[背景]

microRNA (miRNA) は22塩基程度の短い非コードRNAである。ゲノムにコードされた内在性の因子であり、自身と不完全に相補的な配列を持つmessenger RNA (mRNA) の不安定化または翻訳抑制を誘起する。線虫から哺乳類に至るまで進化的に広く保存されており、ヒトでは1200種以上が報告されている。全遺伝子の3分の1以上がmiRNAによる制御を受けているとも言われ、いくつもの重要な生物学的機能を制御している。

miRNAとよく似た小さなRNAとしてsmall interfering RNA (siRNA) が知られている。

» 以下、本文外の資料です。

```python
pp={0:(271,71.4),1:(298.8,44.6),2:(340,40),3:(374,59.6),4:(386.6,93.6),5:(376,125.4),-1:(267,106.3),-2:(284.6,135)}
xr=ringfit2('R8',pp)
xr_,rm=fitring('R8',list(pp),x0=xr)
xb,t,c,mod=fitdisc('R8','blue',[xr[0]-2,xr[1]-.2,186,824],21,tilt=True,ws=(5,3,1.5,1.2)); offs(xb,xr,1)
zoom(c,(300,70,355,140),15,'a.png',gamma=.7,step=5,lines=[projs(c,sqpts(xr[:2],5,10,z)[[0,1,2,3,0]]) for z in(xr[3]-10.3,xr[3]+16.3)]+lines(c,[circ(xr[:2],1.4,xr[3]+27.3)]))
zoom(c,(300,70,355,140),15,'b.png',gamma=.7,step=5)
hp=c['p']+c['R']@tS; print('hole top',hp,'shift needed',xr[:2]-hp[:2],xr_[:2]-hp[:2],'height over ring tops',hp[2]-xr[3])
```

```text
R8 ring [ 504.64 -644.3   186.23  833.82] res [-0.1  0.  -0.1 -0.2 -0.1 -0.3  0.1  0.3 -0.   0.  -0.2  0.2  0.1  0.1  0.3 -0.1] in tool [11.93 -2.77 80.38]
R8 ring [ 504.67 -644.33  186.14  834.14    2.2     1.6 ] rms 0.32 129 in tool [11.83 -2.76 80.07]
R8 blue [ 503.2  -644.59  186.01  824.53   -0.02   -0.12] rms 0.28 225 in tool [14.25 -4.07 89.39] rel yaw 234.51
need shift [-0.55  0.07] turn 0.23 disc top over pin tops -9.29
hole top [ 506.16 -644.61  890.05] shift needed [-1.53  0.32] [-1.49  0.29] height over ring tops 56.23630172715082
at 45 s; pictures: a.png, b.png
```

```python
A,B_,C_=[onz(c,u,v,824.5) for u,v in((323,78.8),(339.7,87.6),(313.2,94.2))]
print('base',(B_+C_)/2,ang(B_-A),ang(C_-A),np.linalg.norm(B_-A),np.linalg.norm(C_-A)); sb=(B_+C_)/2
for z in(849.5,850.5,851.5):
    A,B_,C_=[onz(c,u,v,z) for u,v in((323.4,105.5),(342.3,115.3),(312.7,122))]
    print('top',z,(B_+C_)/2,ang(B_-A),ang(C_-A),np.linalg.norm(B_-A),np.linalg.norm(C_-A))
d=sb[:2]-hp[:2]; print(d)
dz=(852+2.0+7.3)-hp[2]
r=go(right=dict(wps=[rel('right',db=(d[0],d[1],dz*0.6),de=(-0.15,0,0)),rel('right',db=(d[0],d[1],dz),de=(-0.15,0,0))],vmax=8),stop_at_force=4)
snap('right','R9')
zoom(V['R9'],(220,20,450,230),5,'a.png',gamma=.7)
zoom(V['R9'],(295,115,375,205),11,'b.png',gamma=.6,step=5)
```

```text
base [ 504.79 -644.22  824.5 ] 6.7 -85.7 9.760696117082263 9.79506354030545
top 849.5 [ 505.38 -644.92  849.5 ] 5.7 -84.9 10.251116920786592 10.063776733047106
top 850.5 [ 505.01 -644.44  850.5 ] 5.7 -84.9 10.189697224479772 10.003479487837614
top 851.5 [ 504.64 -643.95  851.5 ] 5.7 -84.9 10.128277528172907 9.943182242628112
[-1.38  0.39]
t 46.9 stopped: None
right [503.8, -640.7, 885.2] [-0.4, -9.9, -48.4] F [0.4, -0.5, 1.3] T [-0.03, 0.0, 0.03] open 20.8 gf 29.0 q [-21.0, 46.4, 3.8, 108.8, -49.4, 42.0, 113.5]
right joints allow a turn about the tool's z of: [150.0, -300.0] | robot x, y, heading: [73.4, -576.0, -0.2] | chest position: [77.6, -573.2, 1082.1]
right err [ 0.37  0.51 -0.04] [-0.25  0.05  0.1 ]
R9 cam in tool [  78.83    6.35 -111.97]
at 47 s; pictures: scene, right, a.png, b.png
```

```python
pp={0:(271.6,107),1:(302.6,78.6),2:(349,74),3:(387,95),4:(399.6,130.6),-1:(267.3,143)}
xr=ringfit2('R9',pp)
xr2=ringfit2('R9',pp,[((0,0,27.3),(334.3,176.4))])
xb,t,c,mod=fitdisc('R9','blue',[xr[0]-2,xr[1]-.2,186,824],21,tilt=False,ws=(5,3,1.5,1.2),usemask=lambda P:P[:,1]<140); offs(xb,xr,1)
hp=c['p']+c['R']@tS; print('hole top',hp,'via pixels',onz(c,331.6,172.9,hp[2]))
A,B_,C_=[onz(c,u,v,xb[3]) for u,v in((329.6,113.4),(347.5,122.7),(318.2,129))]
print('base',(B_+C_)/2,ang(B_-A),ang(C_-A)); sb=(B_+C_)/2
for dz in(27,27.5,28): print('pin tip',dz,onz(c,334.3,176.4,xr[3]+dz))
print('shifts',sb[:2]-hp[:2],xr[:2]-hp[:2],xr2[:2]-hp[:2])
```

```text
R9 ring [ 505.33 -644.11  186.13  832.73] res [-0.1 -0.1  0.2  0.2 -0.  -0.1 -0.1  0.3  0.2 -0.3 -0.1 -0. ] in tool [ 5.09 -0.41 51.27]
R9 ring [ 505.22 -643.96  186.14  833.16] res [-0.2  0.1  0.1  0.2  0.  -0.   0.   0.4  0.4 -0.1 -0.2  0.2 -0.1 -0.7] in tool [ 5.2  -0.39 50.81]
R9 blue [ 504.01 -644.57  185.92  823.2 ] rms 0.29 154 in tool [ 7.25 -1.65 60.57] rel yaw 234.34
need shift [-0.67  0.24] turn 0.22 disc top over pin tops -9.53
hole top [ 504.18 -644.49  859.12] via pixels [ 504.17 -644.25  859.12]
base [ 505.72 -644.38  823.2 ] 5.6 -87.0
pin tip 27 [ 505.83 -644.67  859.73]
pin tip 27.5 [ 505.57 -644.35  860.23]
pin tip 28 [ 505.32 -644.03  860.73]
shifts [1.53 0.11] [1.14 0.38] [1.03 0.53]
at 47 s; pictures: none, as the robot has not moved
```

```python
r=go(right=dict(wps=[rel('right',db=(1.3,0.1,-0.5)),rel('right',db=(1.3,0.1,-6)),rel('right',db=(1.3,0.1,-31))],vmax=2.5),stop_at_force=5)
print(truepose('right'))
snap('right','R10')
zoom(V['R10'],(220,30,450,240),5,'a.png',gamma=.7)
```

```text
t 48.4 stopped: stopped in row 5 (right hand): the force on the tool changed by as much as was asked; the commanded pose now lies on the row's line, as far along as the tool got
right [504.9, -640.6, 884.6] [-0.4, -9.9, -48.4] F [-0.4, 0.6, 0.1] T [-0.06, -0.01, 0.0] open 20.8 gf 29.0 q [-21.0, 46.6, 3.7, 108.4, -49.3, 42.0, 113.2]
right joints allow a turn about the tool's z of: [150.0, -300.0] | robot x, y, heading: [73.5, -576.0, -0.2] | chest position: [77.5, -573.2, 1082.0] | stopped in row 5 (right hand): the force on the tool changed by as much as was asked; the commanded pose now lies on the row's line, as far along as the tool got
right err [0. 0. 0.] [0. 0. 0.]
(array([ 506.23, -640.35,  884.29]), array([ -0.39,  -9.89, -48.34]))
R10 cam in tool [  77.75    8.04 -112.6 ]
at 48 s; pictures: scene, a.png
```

siRNAはmiRNAと同様に22塩基程度のRNAで、自身と完全に相補的な配列を持つmRNAの切断を行う。

miRNAの生合成過程では、miRNAを含む転写産物(pri-miRNA)からヘアピン型の前駆体pre-miRNAが切り出され、細胞質に輸送される。続いてRNaseIIIファミリータンパク質Dicerによって切断 (dicing) を受け、短い二本鎖RNAとなる。この二本鎖RNAはArgonauteタンパク質などと共にRNA-induced silencing complex (RISC) と呼ばれる複合体を形成し、標的mRNAに作用する。一方siRNAは、ウィルス感染や遺伝子導入等に起因する、長い二本鎖RNAを前駆体とする。この長い二本鎖RNAもdicingにより短い二本鎖RNAが切り出され、RISCを形成する(図1)。

ヒトやマウス等の哺乳類や線虫では、一つのDicerがどちらの前駆体も認識し切断する。その一方、ショウジョウバエをはじめとする昆虫は、二つのDicerパラログ、 Dicer-1とDicer-2を持ち、Dicer-1がpre-miRNAを、Dicer-2が長い二本鎖RNAをそれぞれ特異的に切断する(図1)。 最近、Dicer-2が無機リン酸やパートナータンパク質R2D2によってpre-miRNAの誤切断を回避していること、Dicer-2はヘリケースドメインでATPの加水分解により長い二本鎖RNAのうえを移動し、連続的に切断することなどが報告された。一方で、Dicer-1の基質特異性に関する分子基盤はほとんど明らかにされていない。pre-miRNAは共通の配列を持たないが、 構造的には二本鎖状のステム、2塩基の3´-overhang、一本鎖のループといった特徴を共有している(図2)。従って、Dicer-1はpre-miRNAの塩基配列ではなく、構造を認識しているものと考えられる。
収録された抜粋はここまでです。